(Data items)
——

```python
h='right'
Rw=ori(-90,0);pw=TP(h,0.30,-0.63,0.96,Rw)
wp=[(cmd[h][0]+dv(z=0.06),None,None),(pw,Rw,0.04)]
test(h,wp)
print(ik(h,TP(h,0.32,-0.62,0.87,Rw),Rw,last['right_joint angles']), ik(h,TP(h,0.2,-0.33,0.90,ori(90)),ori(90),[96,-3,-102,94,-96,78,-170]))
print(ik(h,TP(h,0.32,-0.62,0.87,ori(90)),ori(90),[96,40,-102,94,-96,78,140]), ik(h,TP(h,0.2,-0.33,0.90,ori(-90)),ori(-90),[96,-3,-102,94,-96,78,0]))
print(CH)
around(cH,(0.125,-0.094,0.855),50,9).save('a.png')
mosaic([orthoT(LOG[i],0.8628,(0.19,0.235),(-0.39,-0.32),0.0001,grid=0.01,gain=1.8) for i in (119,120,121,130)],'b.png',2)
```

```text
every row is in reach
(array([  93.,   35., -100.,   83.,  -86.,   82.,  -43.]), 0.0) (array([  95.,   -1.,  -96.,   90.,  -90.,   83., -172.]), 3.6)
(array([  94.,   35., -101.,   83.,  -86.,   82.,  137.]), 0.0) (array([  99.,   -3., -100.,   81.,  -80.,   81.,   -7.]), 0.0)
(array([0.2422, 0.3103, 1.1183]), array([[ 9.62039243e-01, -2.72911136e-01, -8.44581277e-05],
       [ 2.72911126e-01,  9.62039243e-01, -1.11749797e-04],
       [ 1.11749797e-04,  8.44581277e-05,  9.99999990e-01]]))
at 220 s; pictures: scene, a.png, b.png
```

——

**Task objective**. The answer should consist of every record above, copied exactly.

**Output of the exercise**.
```python
h='right'
Rw=ori(-90,0);pw=TP(h,0.30,-0.63,0.96,Rw)
wp=[(cmd[h][0]+dv(z=0.06),None,None),(pw,Rw,0.04)]
test(h,wp)
print(ik(h,TP(h,0.32,-0.62,0.87,Rw),Rw,last['right_joint angles']), ik(h,TP(h,0.2,-0.33,0.90,ori(90)),ori(90),[96,-3,-102,94,-96,78,-170]))
print(ik(h,TP(h,0.32,-0.62,0.87,ori(90)),ori(90),[96,40,-102,94,-96,78,140]), ik(h,TP(h,0.2,-0.33,0.90,ori(-90)),ori(-90),[96,-3,-102,94,-96,78,0]))
print(CH)
around(cH,(0.125,-0.094,0.855),50,9).save('a.png')
mosaic([orthoT(LOG[i],0.8628,(0.19,0.235),(-0.39,-0.32),0.0001,grid=0.01,gain=1.8) for i in (119,120,121,130)],'b.png',2)
```

```text
every row is in reach
(array([  93.,   35., -100.,   83.,  -86.,   82.,  -43.]), 0.0) (array([  95.,   -1.,  -96.,   90.,  -90.,   83., -172.]), 3.6)
(array([  94.,   35., -101.,   83.,  -86.,   82.,  137.]), 0.0) (array([  99.,   -3., -100.,   81.,  -80.,   81.,   -7.]), 0.0)
(array([0.2422, 0.3103, 1.1183]), array([[ 9.62039243e-01, -2.72911136e-01, -8.44581277e-05],
       [ 2.72911126e-01,  9.62039243e-01, -1.11749797e-04],
       [ 1.11749797e-04,  8.44581277e-05,  9.99999990e-01]]))
at 220 s; pictures: scene, a.png, b.png
```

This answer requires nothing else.